Denitrification. Denitrification is the biological reduction of nitrate (NO3
-) into nitrite (NO2 -) and eventually
nitrogen gas (N2) by facultative heterotrophic bacteria under
anaerobic conditions. Though these bacteria may prefer to use oxygen in their
metabolic processes, under anaerobic conditions, they will extract oxygen from
the nitrate, which reduces it to nitrite. Heterotrophic bacteria need a carbon
source as food to live, and facultative bacteria can get their oxygen by taking
dissolved oxygen out of the water or, as discussed previously, by taking it off
of nitrate molecules.
Denitrification
and associated anaerobic environments can also lead to elevated nitrite levels.
Elevated nitrite levels are undesirable at this location due to environmental
discharge limitations and aquatic toxicity concerns. Biofouling and accumulated
biomass can produce and foster anaerobic reducing environments and thus should
be properly controlled.
Larson-Skold
Index. The Larson-Skold index describes
the corrosivity of water relative to mild steel. The index is based upon
evaluation of in-situ corrosion of mild steel lines exposed to Great Lakes
waters. The index is the ratio of equivalent parts per million (epm) of sulfate
(SO4 2-) and chloride (Cl-) to the epm of
alkalinity in the form of bicarbonate plus carbonate (total alkalinity):
Larson-Skold
index = (epm Cl- + epm SO4 2-)/(epm HCO3
- + epm CO3 2-)
The
Larson-Skold index has been correlated to observed corrosion rates, and to the
type of attack observed in a study of Great Lakes waters, and to makeup water
sources of similar composition to Great Lakes waters. The index is useful as a
predictive tool in evaluating the potential corrosivity of a particular makeup
water source as well as the anticipated corrosivity of that water when cycled
and treated in a cooling tower system.

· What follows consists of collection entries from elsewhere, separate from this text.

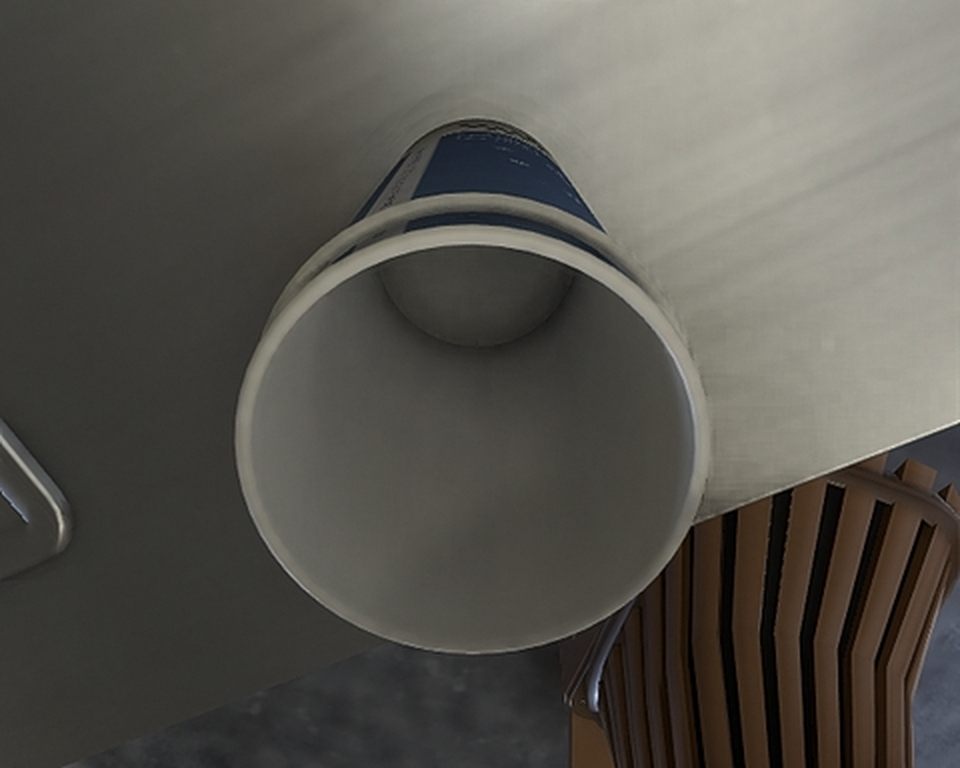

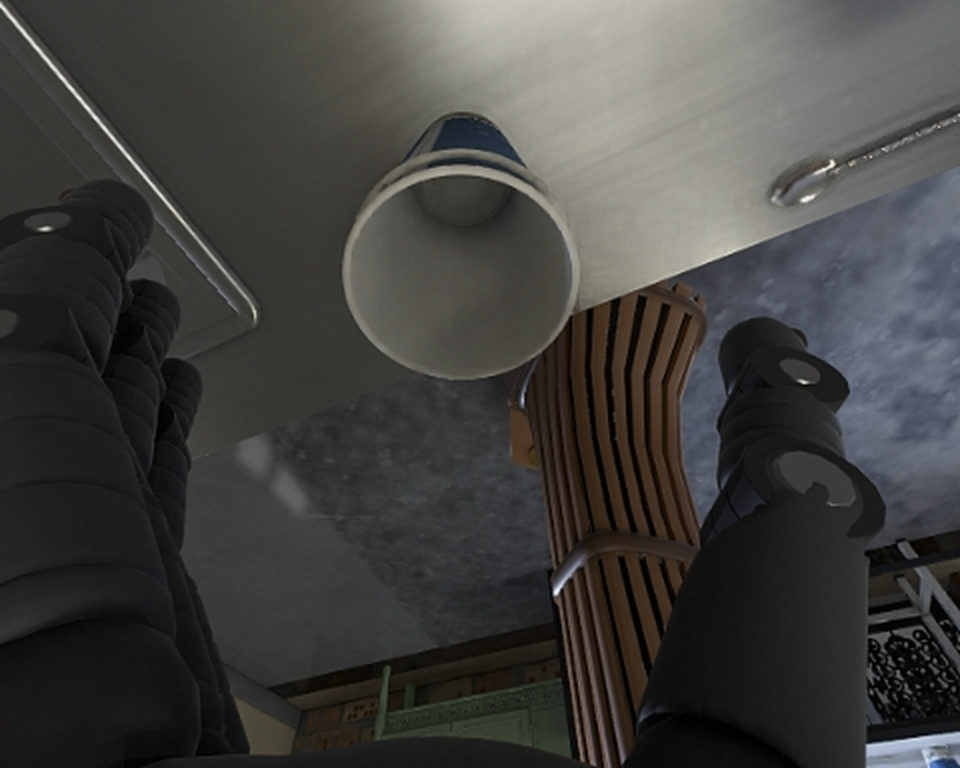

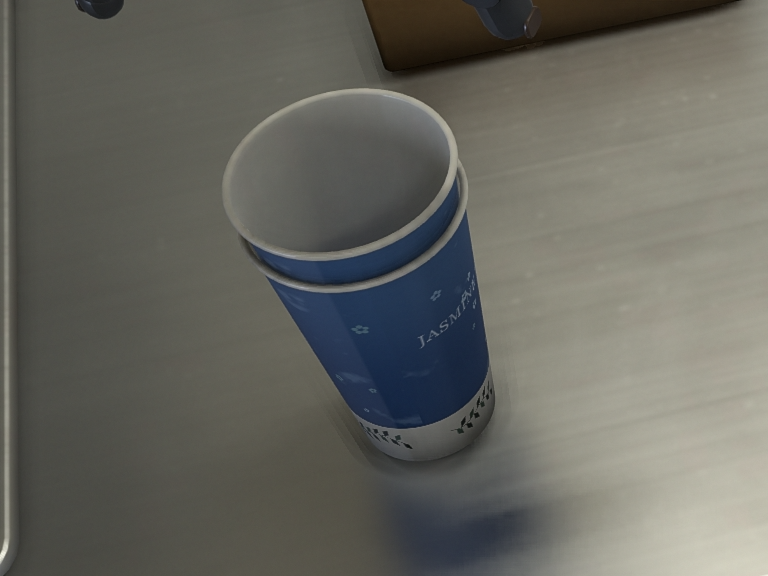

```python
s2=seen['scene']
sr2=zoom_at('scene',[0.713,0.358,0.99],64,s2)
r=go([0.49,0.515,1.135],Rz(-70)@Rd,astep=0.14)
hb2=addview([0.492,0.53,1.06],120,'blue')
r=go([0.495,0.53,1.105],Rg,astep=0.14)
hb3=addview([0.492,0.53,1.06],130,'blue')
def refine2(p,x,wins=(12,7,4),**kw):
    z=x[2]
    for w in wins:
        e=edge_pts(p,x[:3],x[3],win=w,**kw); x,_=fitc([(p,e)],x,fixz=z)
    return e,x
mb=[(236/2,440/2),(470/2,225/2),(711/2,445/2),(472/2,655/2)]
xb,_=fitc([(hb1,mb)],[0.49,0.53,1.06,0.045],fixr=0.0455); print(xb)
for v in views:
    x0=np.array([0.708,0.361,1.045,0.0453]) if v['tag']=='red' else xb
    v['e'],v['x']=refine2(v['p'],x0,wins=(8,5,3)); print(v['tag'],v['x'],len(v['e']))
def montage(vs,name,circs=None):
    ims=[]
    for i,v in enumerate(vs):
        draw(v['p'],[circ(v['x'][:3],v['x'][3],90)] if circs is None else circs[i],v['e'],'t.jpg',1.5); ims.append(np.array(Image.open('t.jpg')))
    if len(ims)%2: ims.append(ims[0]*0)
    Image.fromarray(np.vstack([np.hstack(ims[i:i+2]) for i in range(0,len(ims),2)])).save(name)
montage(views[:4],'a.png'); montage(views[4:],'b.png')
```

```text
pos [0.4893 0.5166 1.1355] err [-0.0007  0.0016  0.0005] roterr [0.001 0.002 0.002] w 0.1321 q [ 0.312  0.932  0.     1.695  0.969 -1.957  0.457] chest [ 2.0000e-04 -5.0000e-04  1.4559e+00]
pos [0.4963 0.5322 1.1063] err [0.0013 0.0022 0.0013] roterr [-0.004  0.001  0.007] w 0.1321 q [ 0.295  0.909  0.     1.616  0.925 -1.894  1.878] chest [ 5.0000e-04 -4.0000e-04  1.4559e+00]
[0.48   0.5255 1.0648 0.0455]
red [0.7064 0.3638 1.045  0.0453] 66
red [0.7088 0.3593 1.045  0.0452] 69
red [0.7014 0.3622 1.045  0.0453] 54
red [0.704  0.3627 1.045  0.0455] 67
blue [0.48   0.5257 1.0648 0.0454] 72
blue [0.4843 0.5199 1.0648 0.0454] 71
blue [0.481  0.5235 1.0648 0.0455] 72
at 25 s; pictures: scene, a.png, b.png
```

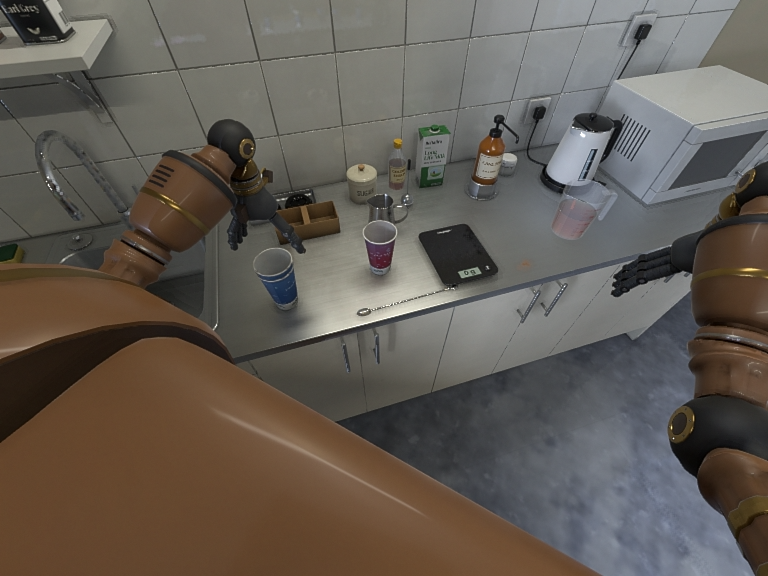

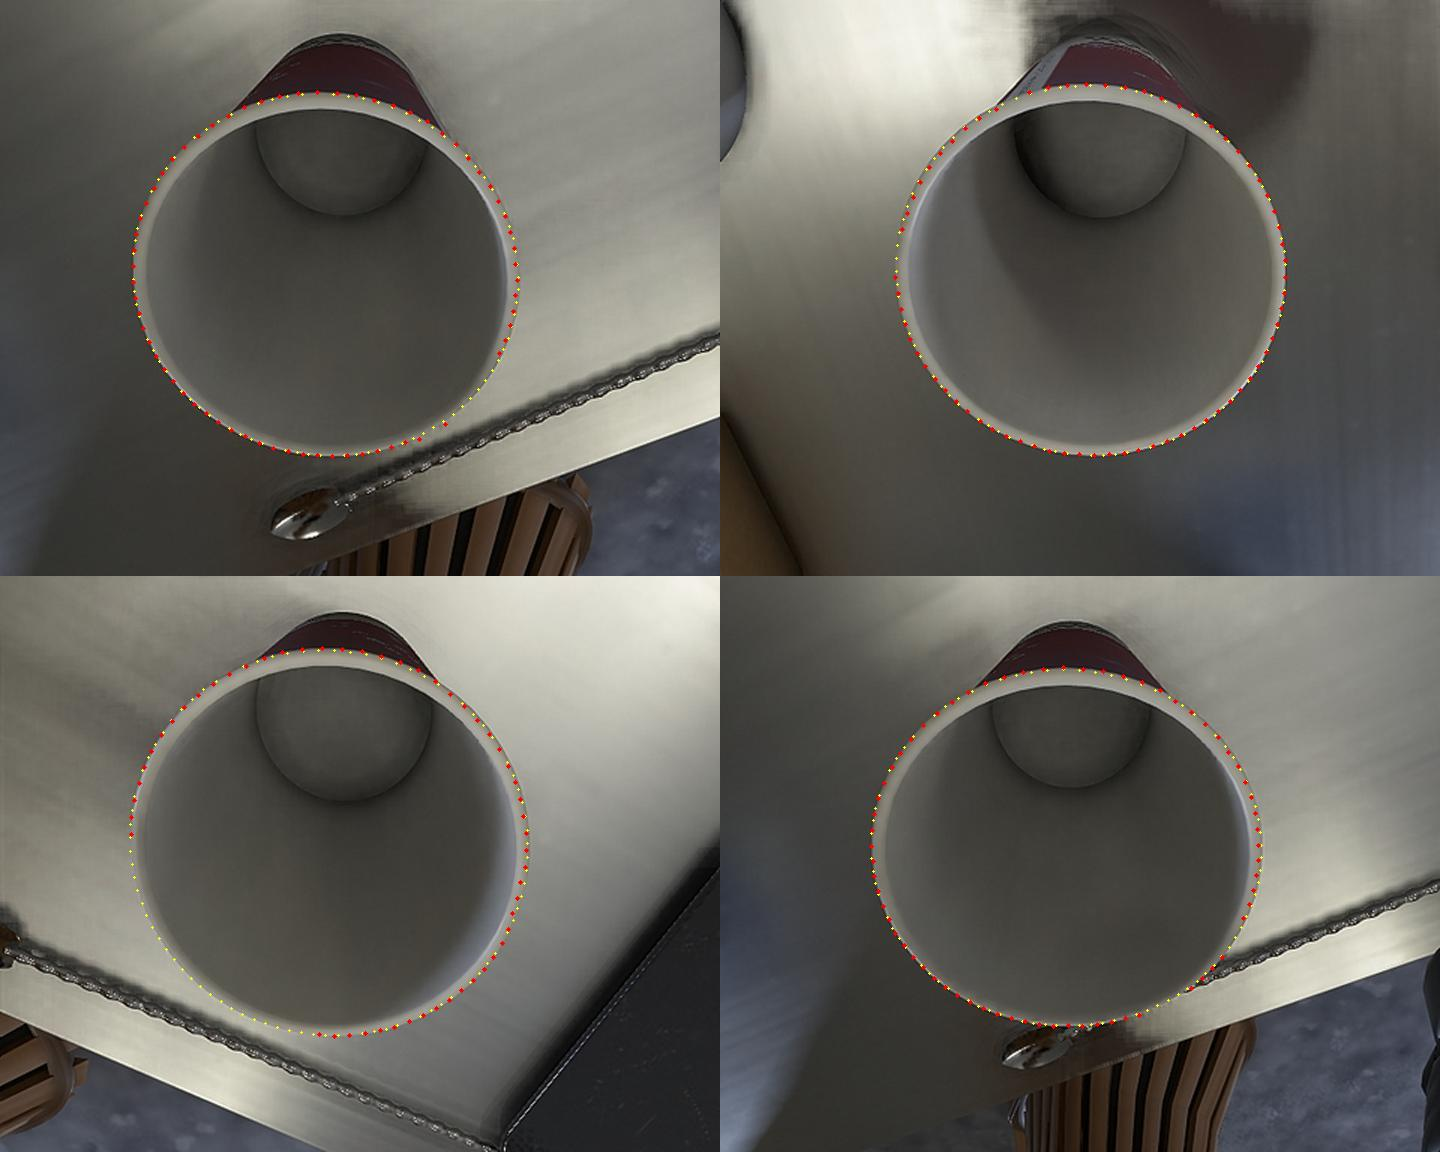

The index actually correlates the
pitting corrosion potential associated with corrosive chloride and sulfate
anions versus the amount of natural buffering provided by the total alkalinity
in the water.
The
Larson-Skold index might be interpreted by the following guidelines:
- Index <0.8: Chlorides and sulfate probably will not interfere with natural film formation.
- Index >0.8 and <1.2: Chlorides and sulfates may interfere with natural film formation. Higher-than-desired corrosion rates might be anticipated.
- Index >1.2: The tendency toward high corrosion rates of a local type should be expected as the index increases.
Water
analysis and the equation above indicate that the makeup water for this power
plant has a Larson-Skold value of 2.3, which means it is fairly corrosive.
Within the circulating cooling tower water, the value jumps to 24.5 due primarily
to the formation of nitric acid from the nitrification process. The nitric acid
dramatically reduces the natural buffering capabilities of the water typically
associated with bicarbonate alkalinity and puts a much greater demand on the
corrosion inhibitor portion of the treatment program.